Downtown Indy Gets $3.3Billion of Development Investments

If you’re wondering if Indianapolis is a good place to invest in real estate, take a look at the astronomical amount of money that is pouring into the area. The $3.3Billion is from a wide variety of businesses which shows that a lot of people see a bright future for Indy.


The recession has brought downtown construction to a crawl in many cities, but not Indianapolis.


Boosted mostly by tax-supported projects, Indy’s Downtown is in the midst of a multibillion-dollar construction boom that some say may be among the largest in the nation.


Experts caution that it doesn’t necessarily signal an unusually robust local economy, but the spending comes at a good time — when interest rates and construction costs are low — and it could position the city for growth once economic vitality returns.

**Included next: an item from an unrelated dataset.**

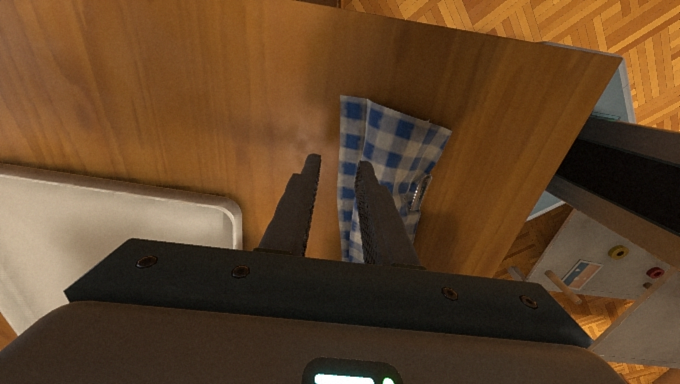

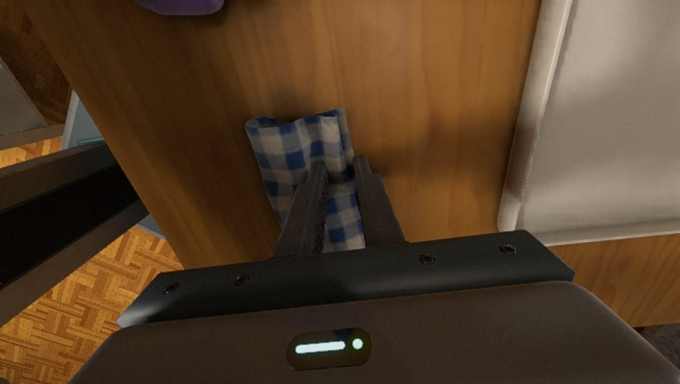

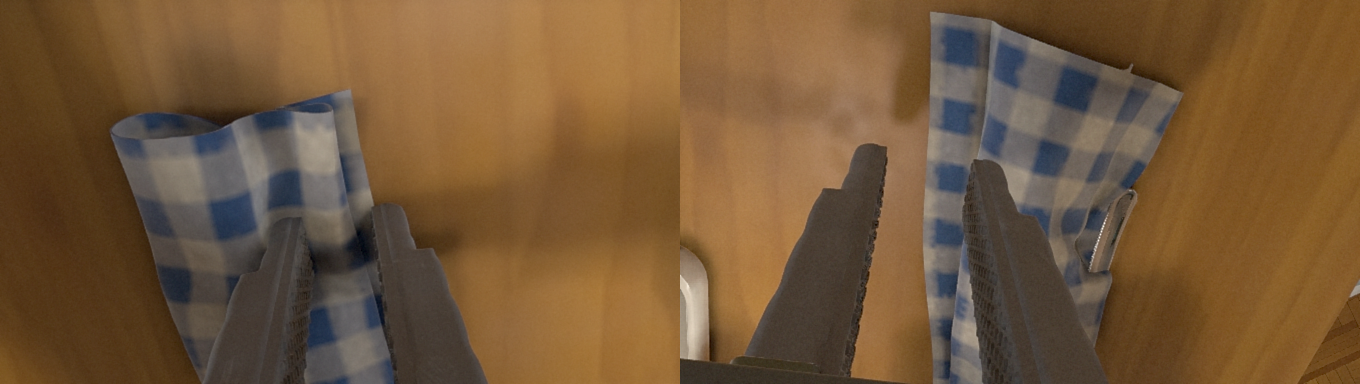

According to a new tally recently released by Indianapolis Downtown Inc., 78 projects worth $3.3 billion are under way Downtown, up from $2.8 billion worth of investment as measured in January.


Much of the construction is supported by public sector investments in facilities such as the new Wishard Memorial Hospital, the Indiana Convention Center expansion and renovations of the Birch Bayh Federal Building & U.S. Courthouse and Minton-Capehart Federal Building backed by federal stimulus dollars.


But Downtown and surrounding areas have seen private investment in expansions at Methodist and Riley hospitals, the construction of the 1,000-room JW Marriott hotel complex and additions to the NCAA headquarters.


“Our pipeline of projects continues to grow, even given the economic times we’re facing,” said Terry Sweeney, vice president of real estate development for Indianapolis Downtown Inc., a nonprofit supported by the city that aims to manage, market and develop Downtown.


“What’s equally as impressive is we’re having investment happening throughout the Downtown, and not just in one pocket and not in just one industry, but across the board and across the geographical boundaries of Downtown.”


Tom Murphy, a senior fellow for the Washington-based Urban Land Institute who tracks development in major U.S. cities, called the surge of development in Downtown Indianapolis unusual given the recession.


“To have $3.3 billion in downtown development, that’s the highest number of investment I’ve heard of any place in the country,” said Murphy, a former Pittsburgh mayor. “It’s surprising, but my view is that cities that have any flexibility in their budgets or some entrepreneurship in their leadership, this is the opportunity to make these kinds of investments.


“Interest rates are at a historic low, labor costs are low compared to what they have been in the past, so this is a good time to make these kinds of investments if you can do it.”
Although the building boom bodes well for the future, it’s not necessarily an indicator of health in the local economy, said David Reed, an office manager for commercial real estate firm CB Richard Ellis.


For example, the projects at Wishard, Methodist, Riley Hospital for Children and Clarian Health’s neurosciences center represent a response to consumer demand and are “kind of an anomaly in our economy,” Reed said. In addition, the convention center expansion was approved and had momentum before the recession, and billionaire developer Dean White “had the courage to build the JW Marriott with all cash and push right through a down economy.”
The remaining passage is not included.